Interlude - Egon Schiele at the Museo Nacional Thyssen-Bornemisza
Maybe it’s bad taste, maybe it’s cliché to use this artist for a pandemic-inspired post. Egon Schiele is one of the most famous victims of the 1919 Spanish Flu outbreak, dying aged 28, three days after his pregnant wife. While he’s best-known for his tormented, electrically-hued, sinewy nudes, Schiele left a considerable legacy in landscape painting, too.
How many new town scenes would he have painted, had the flu not cut him down? One of the best of those left to us is in the Thyssen. In Houses on the River, painted in 1914, five years before his death, Schiele looks across calm, glassy waters at a dense grid of streets, roofs and houses. In common with his painted bodies, which so often are cut off at forearm and knee, the town stretches past the edges of the canvas, leaving us a truncated snapshot.
Also in common with his figurative work, there are splashes of unexpected colour. Despite the flat overcast skies, some of the walls of the facades glow with an orangey yellow. Some top-floor windows, and a couple of chimneys, are danger-red. It’s a further remove from reality in a scene that’s already, deliberately unreal. There must be a little Cubist influence in the geometry of Schiele’s streets.
The Old Town in the picture is Krumau, a Bohemian town now in the Czech Republic, where Schiele’s mother was born. He moved there in 1910, in an attempt to find some respite from the hustle and bustle of Vienna. But, having brought his dissolute big city ways to a conservative small town, including his proclivity for painting young local girls in the nude, the artist was thrown out from his rented flat a year later. He was too bohemian for Bohemia, evidently.

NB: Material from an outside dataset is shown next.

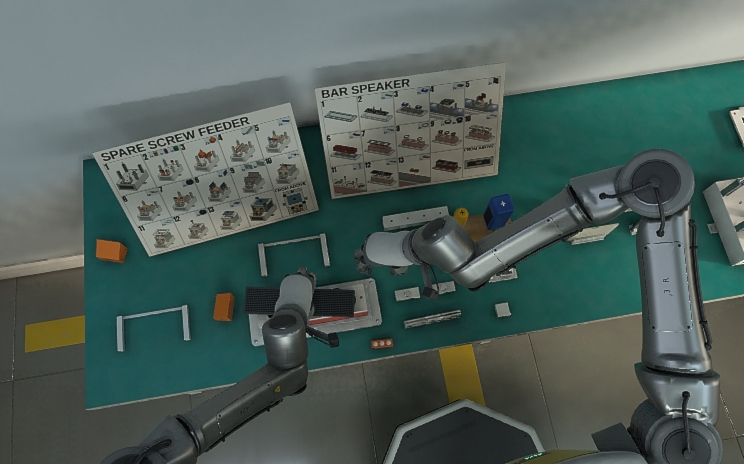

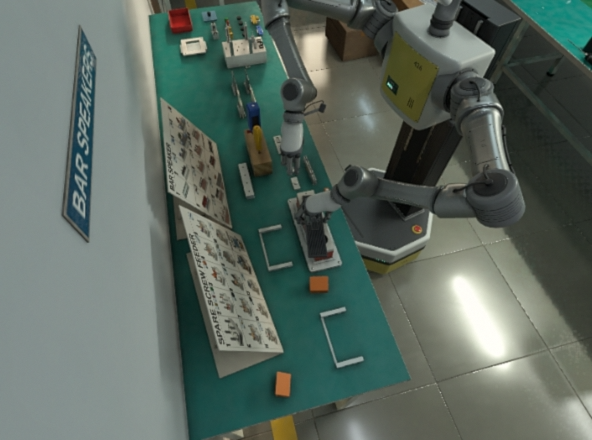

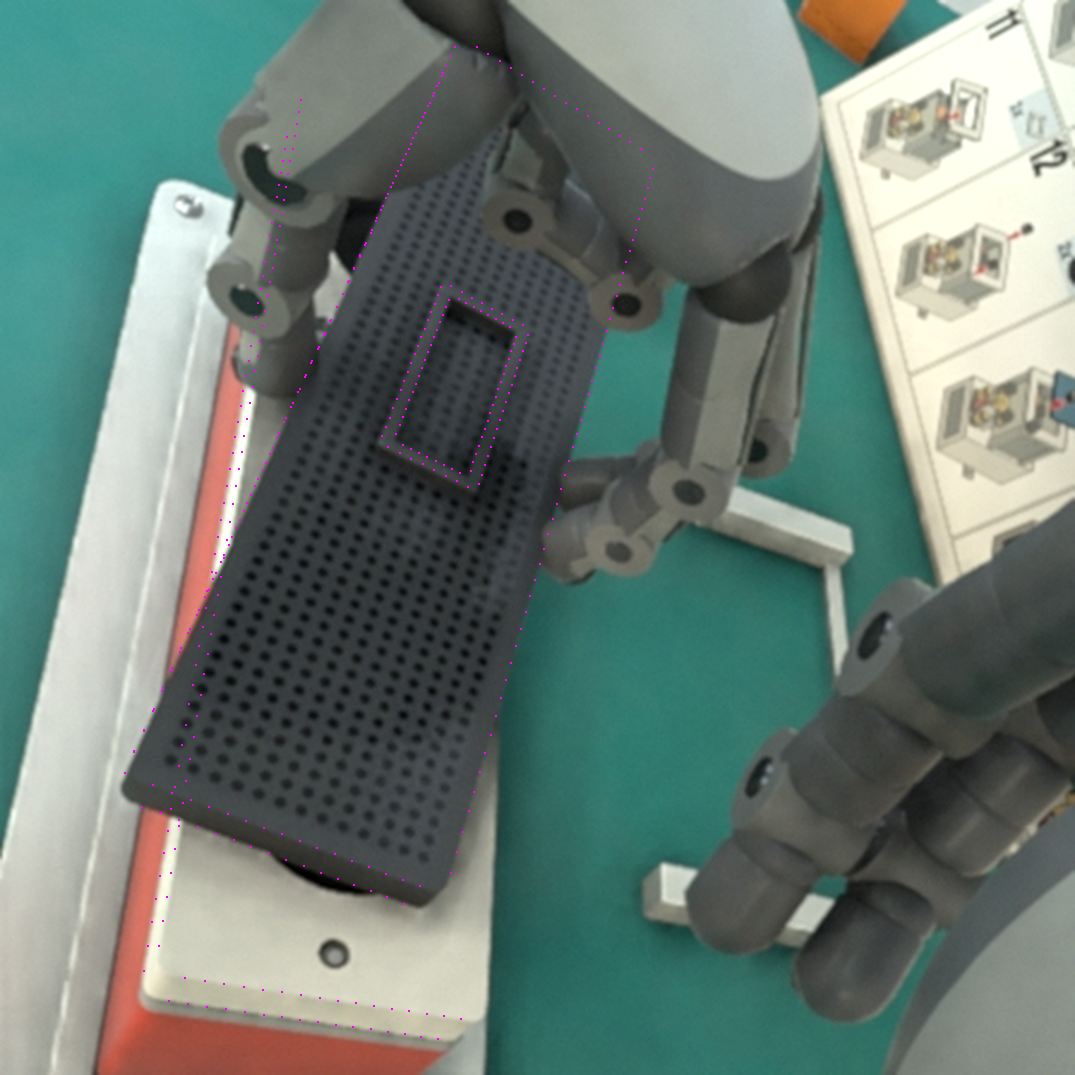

Knowing this brings a bit of wistfulness to this scene, where the attractive buildings are totally depopulated, no judgemental locals in sight. Apparently, the collection of buildings in the painting don’t really resemble the town’s actual streetscape; understandable, as it was painted from memory. And, given it was painted in 1914, it’s tempting to see a bit of the gathering darkness of war in the gloominess gathering around those steep-pitched roofs. (Though of course the pandemic that followed could never have been predicted…)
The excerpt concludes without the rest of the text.